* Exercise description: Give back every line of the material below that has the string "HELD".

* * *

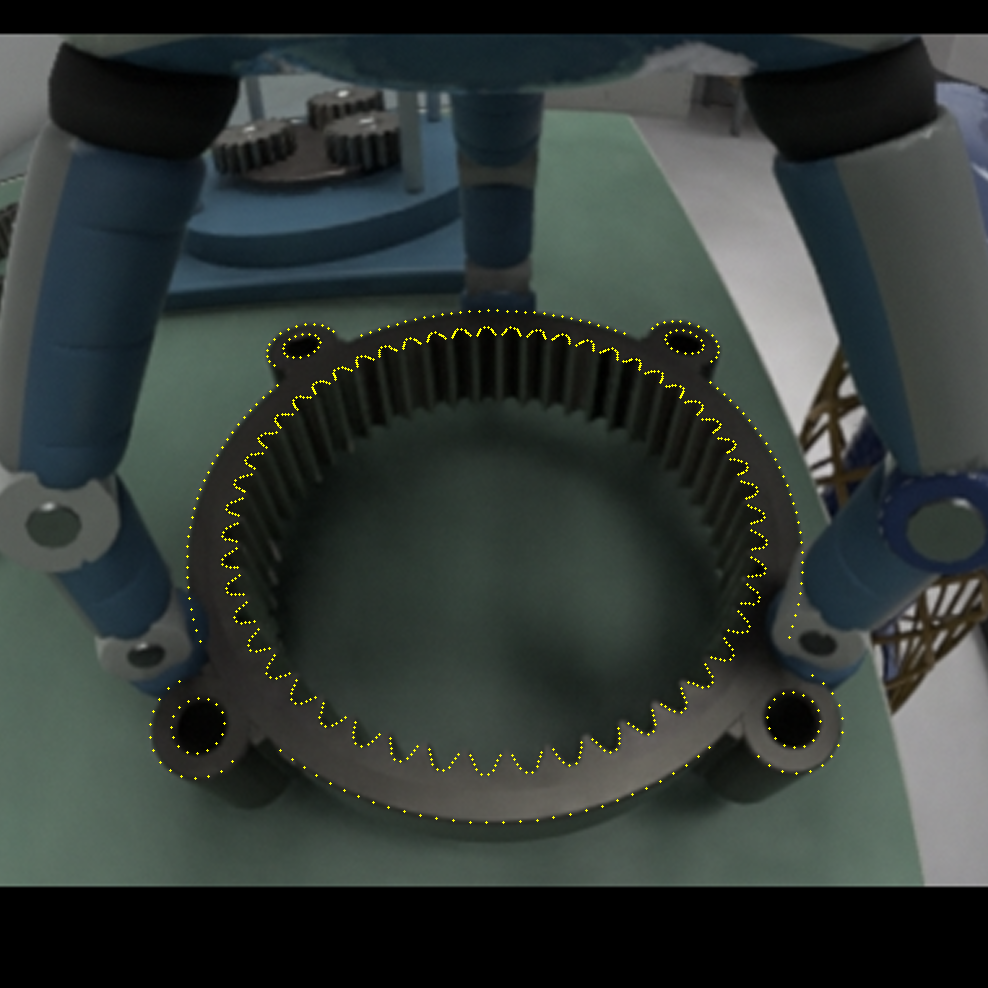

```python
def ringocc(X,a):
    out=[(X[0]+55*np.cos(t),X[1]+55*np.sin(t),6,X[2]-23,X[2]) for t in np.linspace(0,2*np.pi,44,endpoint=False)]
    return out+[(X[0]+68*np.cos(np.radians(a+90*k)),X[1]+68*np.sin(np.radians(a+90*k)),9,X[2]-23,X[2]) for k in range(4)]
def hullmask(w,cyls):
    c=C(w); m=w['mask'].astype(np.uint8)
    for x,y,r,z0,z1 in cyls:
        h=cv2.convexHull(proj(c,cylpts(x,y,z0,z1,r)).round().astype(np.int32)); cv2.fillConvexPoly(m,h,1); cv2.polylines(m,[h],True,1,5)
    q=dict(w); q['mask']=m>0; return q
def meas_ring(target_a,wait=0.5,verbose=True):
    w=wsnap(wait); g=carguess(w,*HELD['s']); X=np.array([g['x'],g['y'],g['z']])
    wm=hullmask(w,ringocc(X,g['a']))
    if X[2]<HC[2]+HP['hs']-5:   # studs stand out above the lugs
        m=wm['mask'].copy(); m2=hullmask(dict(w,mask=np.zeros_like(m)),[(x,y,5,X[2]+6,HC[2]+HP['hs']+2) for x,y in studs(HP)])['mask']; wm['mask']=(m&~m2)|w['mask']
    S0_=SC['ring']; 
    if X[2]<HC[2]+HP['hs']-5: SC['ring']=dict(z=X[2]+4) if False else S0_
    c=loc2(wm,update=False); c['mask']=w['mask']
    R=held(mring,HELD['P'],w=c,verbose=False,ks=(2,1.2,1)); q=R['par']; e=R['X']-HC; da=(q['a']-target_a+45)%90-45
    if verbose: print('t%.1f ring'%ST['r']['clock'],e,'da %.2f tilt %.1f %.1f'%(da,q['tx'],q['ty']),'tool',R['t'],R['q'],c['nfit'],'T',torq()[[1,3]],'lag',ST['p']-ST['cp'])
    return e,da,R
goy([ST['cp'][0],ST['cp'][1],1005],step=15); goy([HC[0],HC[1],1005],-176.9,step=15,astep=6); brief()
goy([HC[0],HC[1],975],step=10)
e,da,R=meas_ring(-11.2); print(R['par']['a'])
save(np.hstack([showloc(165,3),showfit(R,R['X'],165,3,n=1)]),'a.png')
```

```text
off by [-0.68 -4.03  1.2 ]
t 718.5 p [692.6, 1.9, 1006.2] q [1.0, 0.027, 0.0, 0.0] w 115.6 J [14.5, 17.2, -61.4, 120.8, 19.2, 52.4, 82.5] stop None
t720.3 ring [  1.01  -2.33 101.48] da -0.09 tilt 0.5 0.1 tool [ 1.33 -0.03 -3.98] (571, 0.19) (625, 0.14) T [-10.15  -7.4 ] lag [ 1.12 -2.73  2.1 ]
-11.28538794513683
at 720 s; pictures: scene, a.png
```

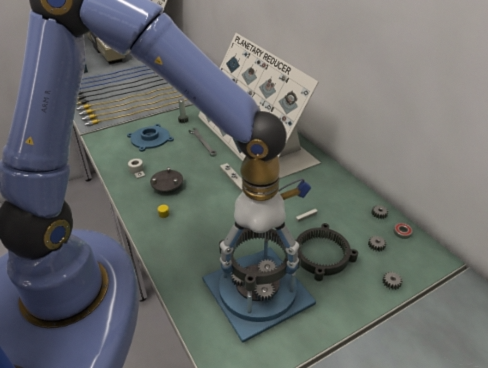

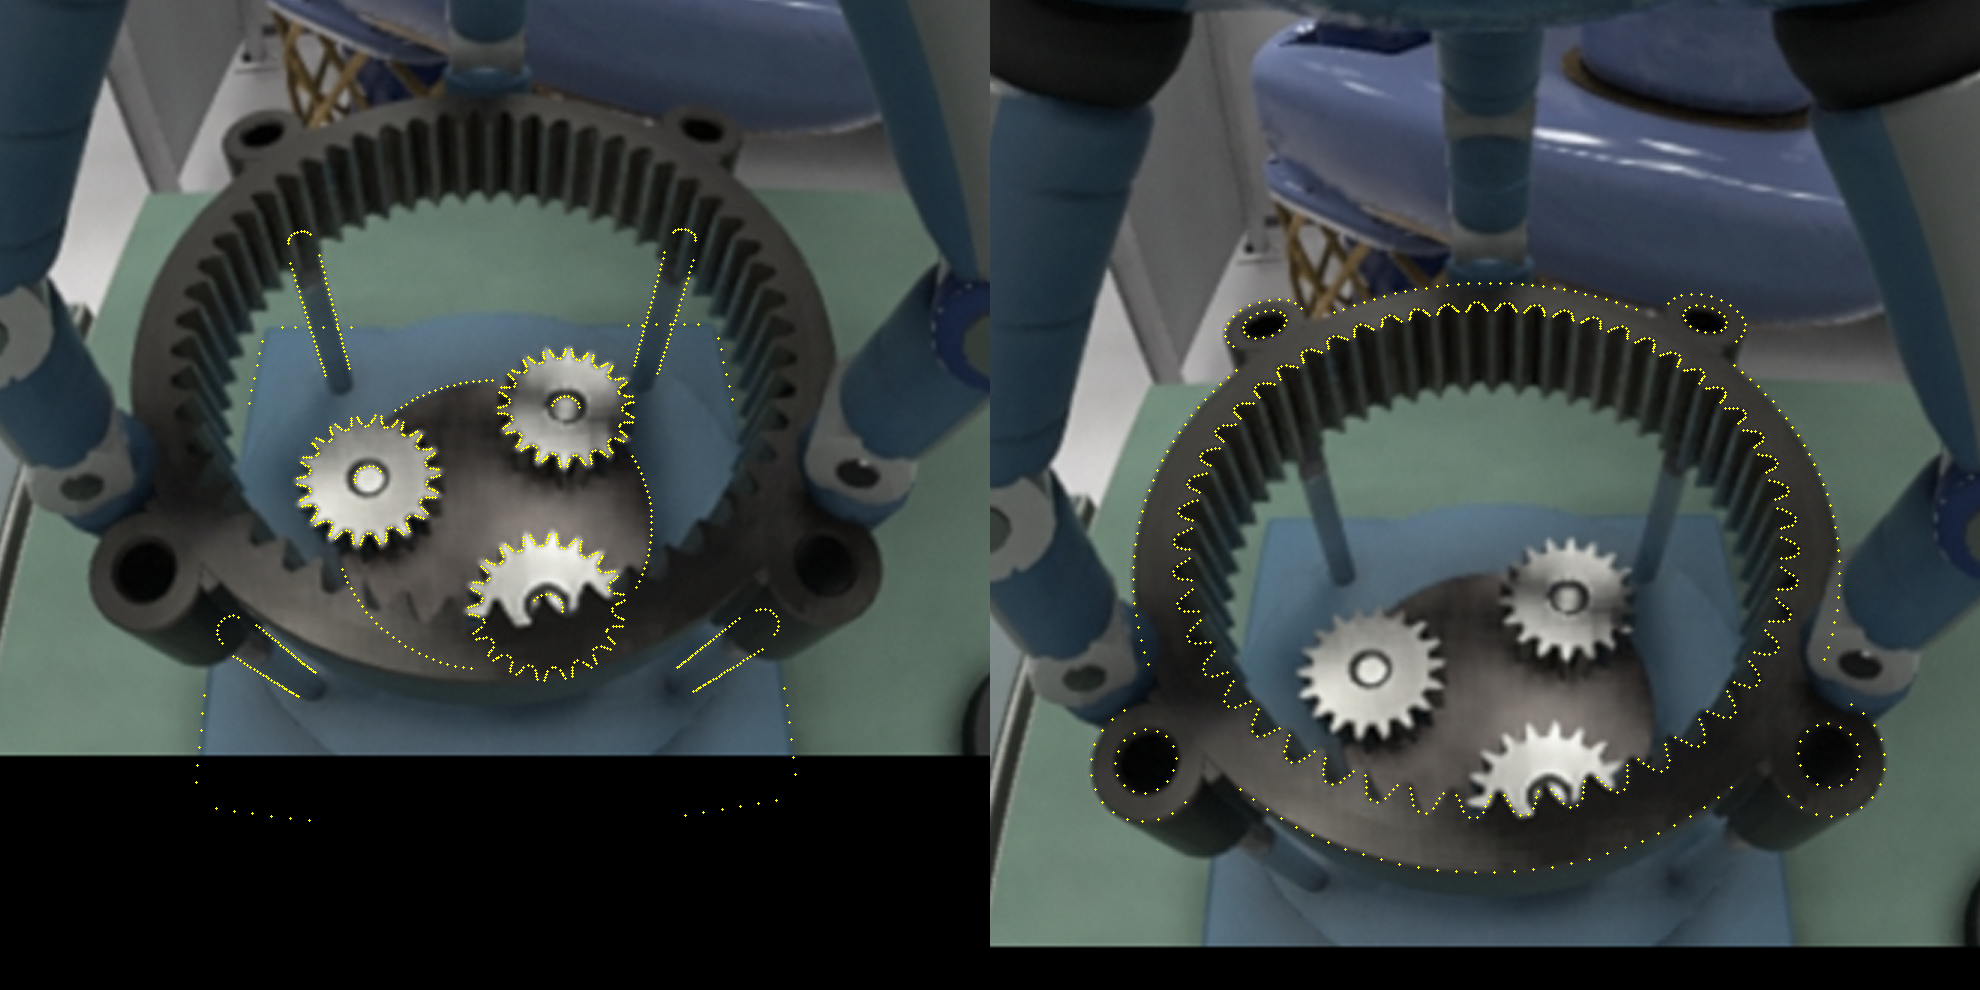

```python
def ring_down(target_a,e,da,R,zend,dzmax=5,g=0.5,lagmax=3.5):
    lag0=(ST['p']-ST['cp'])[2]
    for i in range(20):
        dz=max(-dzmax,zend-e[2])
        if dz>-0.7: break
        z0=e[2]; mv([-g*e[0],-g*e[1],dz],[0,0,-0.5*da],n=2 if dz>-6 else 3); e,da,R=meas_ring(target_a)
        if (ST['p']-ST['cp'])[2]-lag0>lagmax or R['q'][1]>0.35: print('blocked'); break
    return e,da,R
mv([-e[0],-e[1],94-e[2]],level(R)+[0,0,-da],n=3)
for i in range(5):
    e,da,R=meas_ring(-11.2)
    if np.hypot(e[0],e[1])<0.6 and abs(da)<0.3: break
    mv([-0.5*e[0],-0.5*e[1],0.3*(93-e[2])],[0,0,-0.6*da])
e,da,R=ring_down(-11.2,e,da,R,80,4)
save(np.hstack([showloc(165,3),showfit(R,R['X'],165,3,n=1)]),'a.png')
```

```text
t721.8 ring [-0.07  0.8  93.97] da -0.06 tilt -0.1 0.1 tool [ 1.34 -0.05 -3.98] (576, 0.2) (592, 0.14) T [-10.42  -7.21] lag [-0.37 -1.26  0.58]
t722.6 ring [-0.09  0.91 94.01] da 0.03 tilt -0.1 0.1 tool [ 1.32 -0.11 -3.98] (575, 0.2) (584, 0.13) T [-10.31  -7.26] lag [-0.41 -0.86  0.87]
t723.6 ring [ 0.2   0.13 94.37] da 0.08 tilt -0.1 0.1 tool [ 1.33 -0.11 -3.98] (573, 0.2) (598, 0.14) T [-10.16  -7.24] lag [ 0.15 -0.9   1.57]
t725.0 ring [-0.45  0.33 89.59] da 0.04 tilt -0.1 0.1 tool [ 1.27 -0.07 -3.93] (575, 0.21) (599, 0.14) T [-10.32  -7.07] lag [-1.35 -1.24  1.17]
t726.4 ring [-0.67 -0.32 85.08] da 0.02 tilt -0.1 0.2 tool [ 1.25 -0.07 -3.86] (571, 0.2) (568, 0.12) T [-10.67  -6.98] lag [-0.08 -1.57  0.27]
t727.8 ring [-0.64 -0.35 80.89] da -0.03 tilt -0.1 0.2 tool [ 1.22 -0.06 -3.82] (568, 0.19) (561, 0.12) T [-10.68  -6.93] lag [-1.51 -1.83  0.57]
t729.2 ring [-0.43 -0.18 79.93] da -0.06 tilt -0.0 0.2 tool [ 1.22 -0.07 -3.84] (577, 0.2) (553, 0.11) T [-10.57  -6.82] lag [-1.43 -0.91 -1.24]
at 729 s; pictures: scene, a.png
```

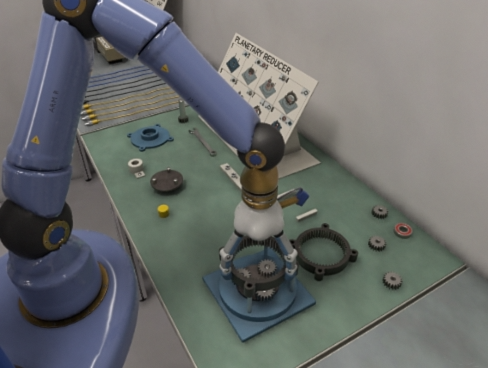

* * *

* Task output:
    w=wsnap(wait); g=carguess(w,*HELD['s']); X=np.array([g['x'],g['y'],g['z']])
    R=held(mring,HELD['P'],w=c,verbose=False,ks=(2,1.2,1)); q=R['par']; e=R['X']-HC; da=(q['a']-target_a+45)%90-45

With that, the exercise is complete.